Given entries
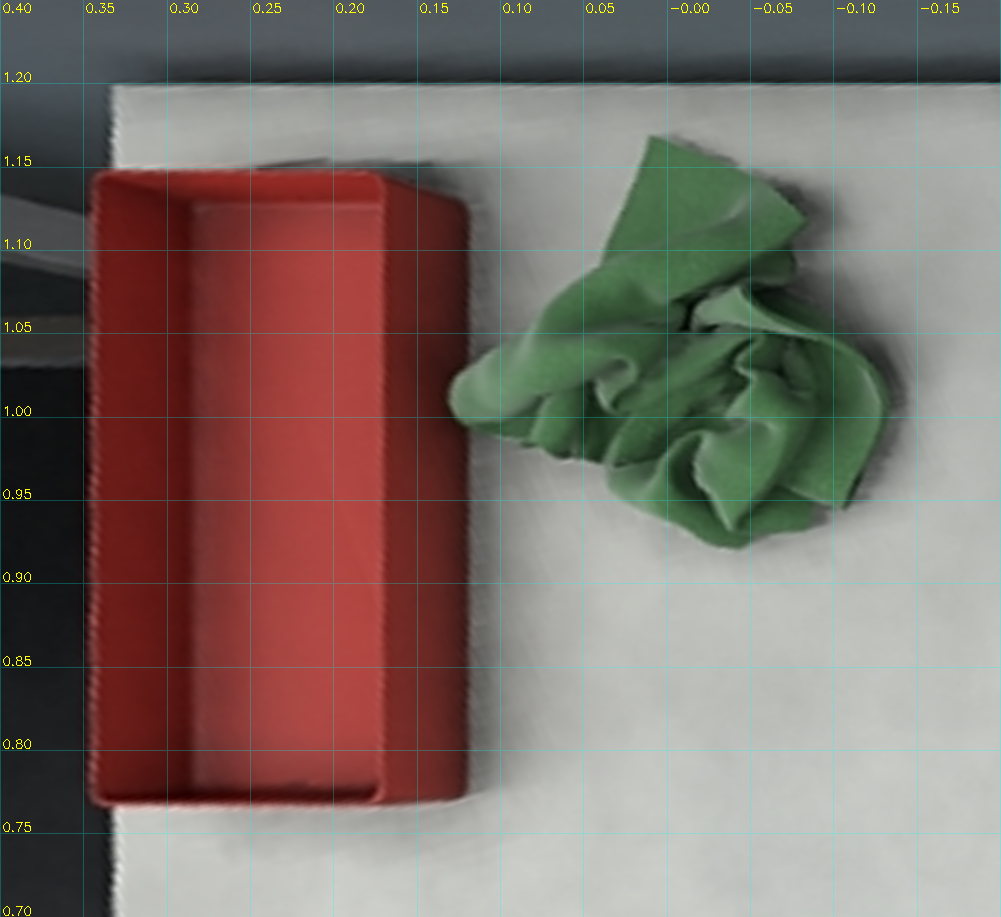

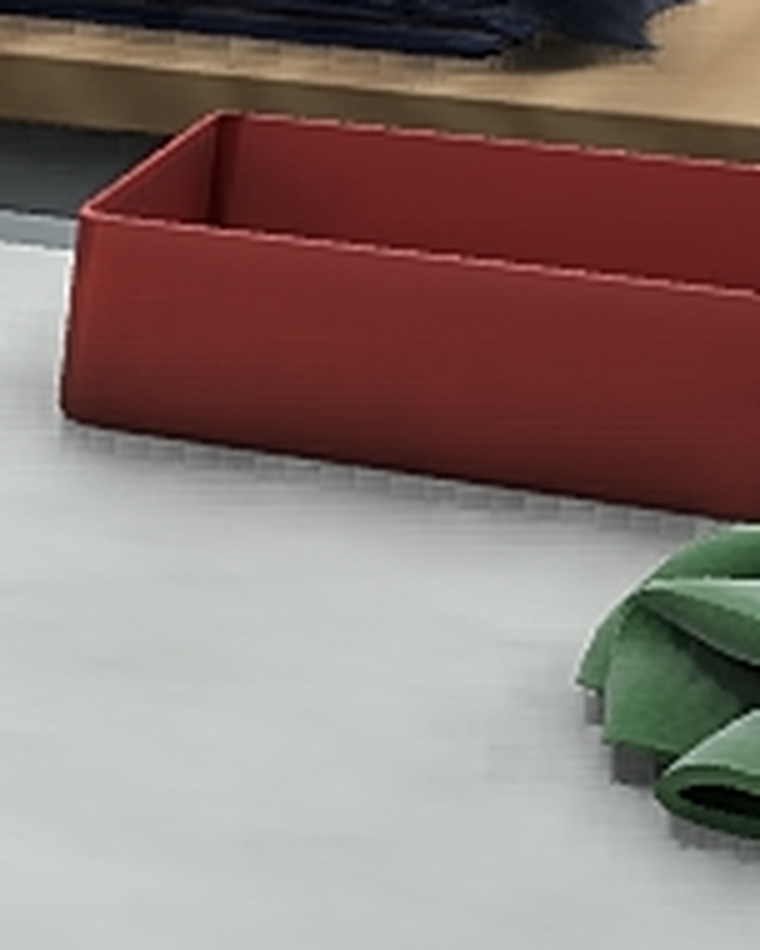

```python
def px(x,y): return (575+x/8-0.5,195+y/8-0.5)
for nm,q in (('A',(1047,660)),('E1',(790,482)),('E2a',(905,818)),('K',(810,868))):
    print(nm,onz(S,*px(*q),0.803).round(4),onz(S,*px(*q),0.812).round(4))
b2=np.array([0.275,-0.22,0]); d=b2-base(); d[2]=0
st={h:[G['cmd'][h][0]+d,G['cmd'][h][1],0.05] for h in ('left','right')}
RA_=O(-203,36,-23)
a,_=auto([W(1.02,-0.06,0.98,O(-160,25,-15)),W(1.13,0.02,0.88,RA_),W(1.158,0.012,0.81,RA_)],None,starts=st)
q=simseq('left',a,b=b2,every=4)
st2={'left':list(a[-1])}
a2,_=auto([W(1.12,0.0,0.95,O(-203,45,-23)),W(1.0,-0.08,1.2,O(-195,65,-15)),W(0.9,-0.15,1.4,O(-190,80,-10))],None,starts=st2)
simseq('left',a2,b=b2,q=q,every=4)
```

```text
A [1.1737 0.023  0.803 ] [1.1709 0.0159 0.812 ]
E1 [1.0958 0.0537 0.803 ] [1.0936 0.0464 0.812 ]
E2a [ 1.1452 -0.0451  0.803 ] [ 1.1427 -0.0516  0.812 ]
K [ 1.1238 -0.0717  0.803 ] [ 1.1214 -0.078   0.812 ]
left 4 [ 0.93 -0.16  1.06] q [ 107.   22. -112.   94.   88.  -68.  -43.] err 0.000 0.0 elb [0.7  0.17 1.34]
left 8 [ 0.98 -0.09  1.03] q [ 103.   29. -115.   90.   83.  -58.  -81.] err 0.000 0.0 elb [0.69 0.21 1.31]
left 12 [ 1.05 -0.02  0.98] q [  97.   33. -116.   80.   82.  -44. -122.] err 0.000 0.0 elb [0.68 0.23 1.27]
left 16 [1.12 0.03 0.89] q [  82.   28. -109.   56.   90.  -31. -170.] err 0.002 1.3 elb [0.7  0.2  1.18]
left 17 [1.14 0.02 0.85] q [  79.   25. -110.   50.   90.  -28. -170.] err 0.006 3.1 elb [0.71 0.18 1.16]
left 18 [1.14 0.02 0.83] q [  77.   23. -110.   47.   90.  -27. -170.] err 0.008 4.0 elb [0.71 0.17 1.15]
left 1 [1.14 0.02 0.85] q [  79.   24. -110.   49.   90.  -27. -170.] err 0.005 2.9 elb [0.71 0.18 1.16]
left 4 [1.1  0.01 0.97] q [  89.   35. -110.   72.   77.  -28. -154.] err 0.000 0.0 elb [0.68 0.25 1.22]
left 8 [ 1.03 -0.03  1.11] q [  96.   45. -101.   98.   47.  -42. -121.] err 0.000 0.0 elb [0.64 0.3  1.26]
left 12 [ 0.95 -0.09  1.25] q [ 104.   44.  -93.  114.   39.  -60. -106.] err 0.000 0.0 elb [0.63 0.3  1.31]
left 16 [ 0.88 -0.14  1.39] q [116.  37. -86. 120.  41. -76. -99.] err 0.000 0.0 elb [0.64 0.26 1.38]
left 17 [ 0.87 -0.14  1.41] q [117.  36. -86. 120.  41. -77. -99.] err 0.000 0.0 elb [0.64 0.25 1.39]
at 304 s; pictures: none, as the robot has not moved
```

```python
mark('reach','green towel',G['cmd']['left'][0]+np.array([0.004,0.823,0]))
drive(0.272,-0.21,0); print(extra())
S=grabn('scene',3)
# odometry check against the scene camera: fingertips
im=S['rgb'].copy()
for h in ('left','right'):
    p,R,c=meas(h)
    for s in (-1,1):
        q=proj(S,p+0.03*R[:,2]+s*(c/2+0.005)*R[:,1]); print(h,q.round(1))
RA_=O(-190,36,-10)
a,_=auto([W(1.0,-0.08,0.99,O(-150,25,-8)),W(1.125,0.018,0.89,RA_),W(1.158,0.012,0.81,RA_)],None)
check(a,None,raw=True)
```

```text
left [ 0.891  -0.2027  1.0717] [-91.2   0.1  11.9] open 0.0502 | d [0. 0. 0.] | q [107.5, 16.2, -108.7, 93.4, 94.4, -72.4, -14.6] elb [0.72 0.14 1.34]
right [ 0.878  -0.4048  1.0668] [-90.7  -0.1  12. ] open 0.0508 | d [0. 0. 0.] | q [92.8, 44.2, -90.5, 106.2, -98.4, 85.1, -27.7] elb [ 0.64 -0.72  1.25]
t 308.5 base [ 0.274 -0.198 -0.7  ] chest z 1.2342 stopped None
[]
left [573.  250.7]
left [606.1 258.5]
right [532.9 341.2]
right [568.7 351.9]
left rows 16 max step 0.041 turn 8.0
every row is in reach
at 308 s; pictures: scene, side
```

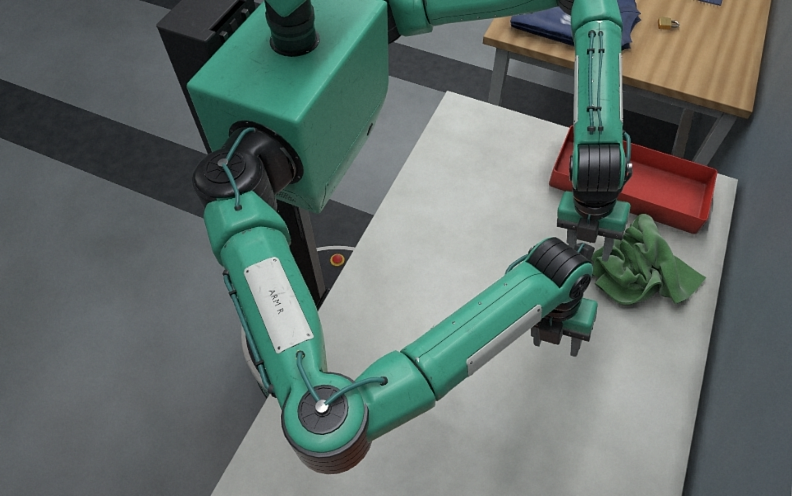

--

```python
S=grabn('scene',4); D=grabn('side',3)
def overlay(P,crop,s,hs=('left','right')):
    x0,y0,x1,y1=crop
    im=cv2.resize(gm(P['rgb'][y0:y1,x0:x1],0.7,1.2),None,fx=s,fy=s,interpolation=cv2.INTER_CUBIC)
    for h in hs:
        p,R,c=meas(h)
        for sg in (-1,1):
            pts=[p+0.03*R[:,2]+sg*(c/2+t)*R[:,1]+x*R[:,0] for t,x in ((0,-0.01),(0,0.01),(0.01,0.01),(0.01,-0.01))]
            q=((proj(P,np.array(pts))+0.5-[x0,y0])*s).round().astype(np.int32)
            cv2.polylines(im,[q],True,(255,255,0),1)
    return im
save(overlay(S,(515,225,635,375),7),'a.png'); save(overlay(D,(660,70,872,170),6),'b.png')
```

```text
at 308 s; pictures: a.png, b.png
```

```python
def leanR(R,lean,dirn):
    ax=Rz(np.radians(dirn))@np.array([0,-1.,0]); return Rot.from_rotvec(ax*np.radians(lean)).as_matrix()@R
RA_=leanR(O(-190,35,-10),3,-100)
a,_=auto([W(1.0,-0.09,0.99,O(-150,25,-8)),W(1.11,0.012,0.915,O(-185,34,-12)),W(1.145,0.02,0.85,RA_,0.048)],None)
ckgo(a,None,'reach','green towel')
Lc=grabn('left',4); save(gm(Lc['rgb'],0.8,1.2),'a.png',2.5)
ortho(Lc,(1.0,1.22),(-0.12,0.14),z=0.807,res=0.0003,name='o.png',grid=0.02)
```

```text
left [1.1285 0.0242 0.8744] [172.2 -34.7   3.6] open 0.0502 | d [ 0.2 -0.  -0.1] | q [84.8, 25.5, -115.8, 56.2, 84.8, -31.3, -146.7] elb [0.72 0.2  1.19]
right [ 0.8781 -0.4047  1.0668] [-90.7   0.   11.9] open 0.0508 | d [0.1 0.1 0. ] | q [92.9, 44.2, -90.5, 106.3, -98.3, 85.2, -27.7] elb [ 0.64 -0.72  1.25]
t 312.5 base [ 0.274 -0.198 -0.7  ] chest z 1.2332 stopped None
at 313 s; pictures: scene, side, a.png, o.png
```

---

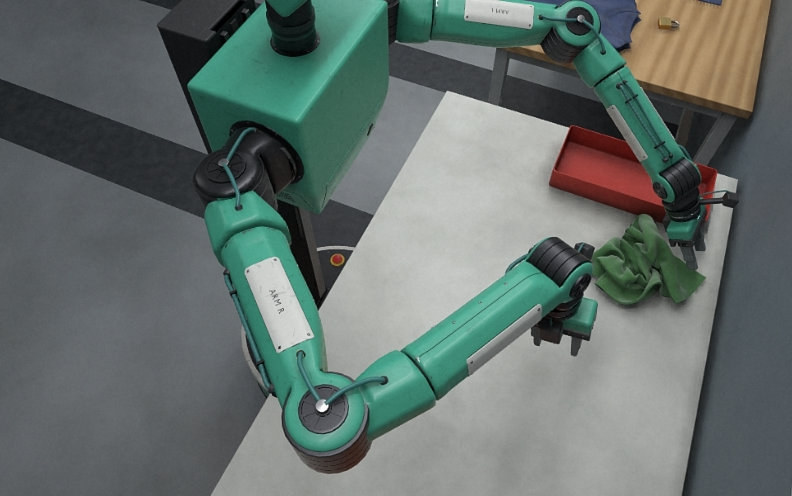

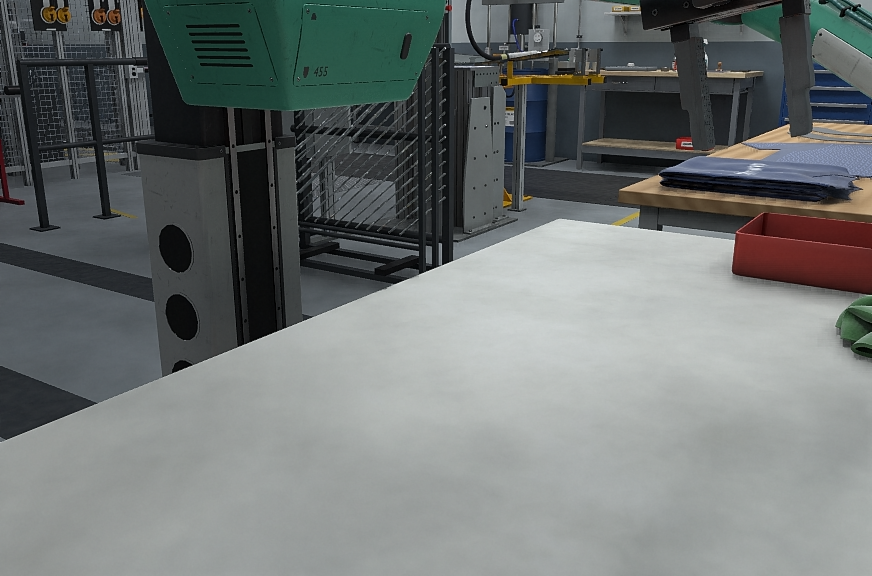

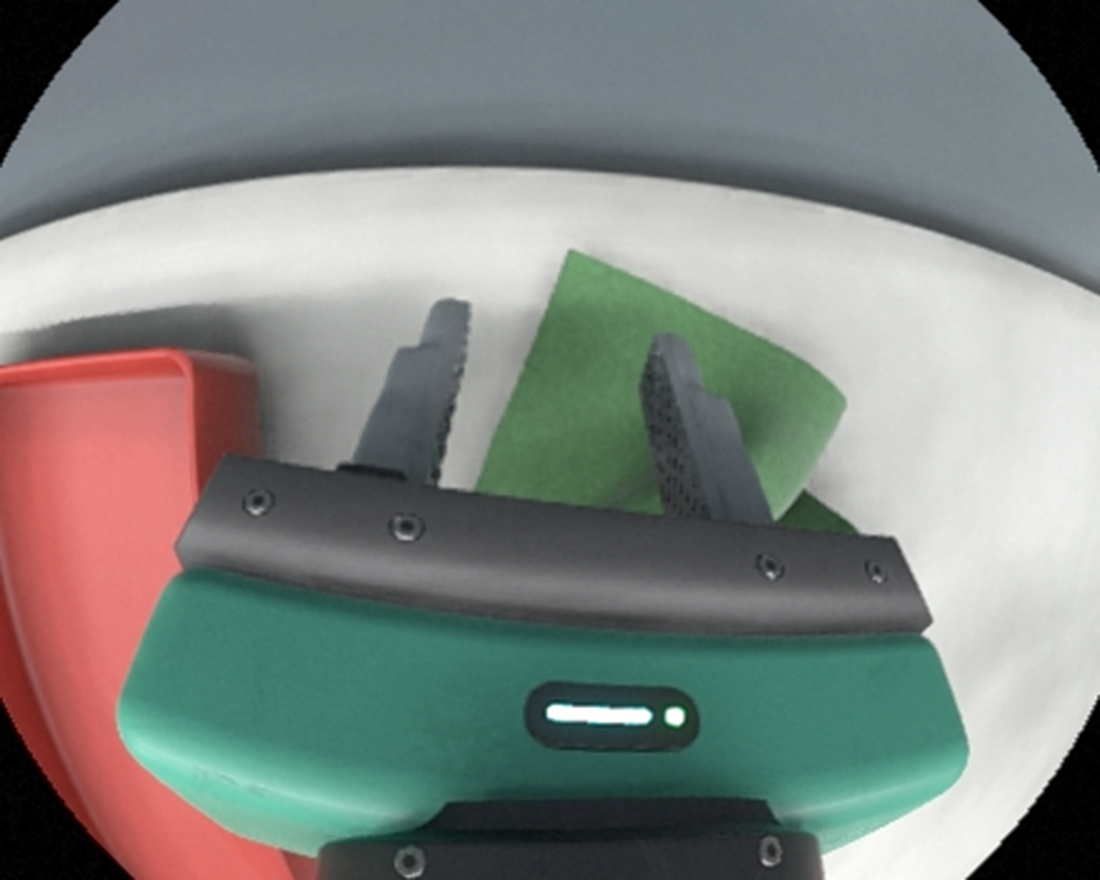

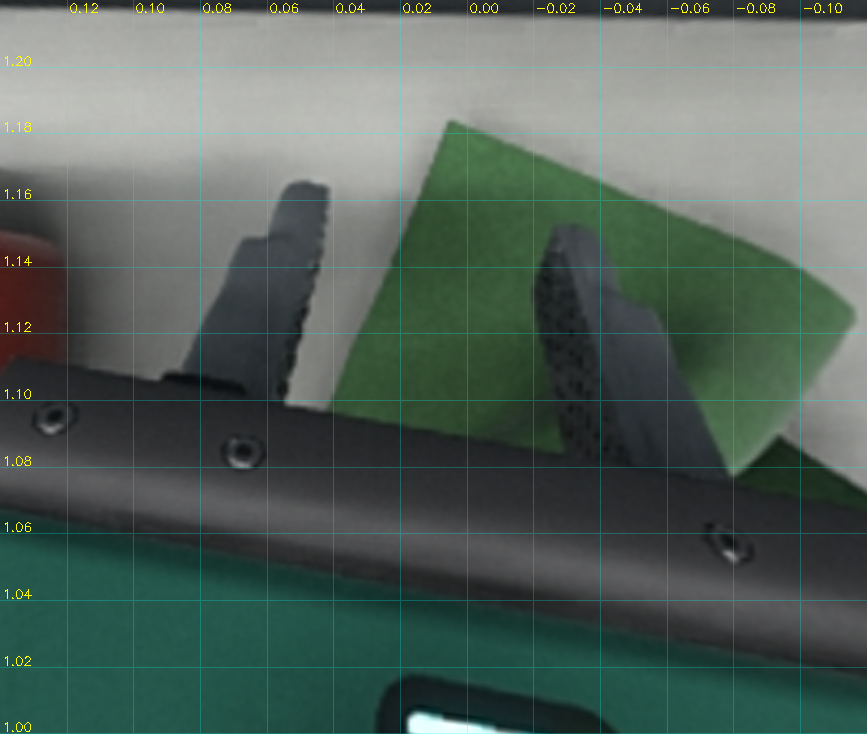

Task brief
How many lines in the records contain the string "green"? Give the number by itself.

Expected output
2